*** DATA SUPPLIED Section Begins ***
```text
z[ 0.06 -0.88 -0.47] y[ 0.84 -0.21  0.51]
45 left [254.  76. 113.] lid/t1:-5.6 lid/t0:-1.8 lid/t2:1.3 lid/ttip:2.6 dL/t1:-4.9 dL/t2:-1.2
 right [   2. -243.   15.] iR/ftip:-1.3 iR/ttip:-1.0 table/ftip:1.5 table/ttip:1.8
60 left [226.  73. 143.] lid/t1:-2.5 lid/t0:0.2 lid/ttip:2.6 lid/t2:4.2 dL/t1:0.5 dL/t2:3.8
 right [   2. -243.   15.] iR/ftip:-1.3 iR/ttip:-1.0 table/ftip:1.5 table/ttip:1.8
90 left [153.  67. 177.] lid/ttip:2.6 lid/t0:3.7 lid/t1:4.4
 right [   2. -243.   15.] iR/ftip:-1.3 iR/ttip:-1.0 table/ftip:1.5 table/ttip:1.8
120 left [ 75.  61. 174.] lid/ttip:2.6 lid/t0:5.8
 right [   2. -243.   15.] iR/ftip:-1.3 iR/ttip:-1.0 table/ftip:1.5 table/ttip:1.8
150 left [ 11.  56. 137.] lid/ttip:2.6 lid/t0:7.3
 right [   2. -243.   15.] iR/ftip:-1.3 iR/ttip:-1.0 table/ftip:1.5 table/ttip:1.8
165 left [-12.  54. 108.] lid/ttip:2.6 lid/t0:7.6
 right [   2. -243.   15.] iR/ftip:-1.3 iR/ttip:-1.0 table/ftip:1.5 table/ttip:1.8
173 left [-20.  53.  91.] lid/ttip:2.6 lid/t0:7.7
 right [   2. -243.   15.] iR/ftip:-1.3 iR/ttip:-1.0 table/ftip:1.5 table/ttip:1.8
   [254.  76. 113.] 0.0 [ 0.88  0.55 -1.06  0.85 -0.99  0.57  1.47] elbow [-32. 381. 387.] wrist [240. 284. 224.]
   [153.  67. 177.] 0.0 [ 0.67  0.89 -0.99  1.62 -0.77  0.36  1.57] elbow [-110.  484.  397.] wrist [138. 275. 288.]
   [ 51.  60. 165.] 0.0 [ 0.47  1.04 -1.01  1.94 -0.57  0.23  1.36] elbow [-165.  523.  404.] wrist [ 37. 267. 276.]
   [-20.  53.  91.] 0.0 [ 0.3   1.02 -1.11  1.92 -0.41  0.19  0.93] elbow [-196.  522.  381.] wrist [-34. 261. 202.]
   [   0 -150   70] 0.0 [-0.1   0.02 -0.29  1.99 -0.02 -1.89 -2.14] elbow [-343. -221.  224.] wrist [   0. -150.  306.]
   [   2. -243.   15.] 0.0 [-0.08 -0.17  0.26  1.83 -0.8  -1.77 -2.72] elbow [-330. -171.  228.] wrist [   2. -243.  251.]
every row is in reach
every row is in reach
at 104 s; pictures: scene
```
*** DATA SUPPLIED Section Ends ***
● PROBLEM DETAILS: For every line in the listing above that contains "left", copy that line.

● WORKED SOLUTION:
45 left [254.  76. 113.] lid/t1:-5.6 lid/t0:-1.8 lid/t2:1.3 lid/ttip:2.6 dL/t1:-4.9 dL/t2:-1.2
60 left [226.  73. 143.] lid/t1:-2.5 lid/t0:0.2 lid/ttip:2.6 lid/t2:4.2 dL/t1:0.5 dL/t2:3.8
90 left [153.  67. 177.] lid/ttip:2.6 lid/t0:3.7 lid/t1:4.4
120 left [ 75.  61. 174.] lid/ttip:2.6 lid/t0:5.8
150 left [ 11.  56. 137.] lid/ttip:2.6 lid/t0:7.3
165 left [-12.  54. 108.] lid/ttip:2.6 lid/t0:7.6
173 left [-20.  53.  91.] lid/ttip:2.6 lid/t0:7.7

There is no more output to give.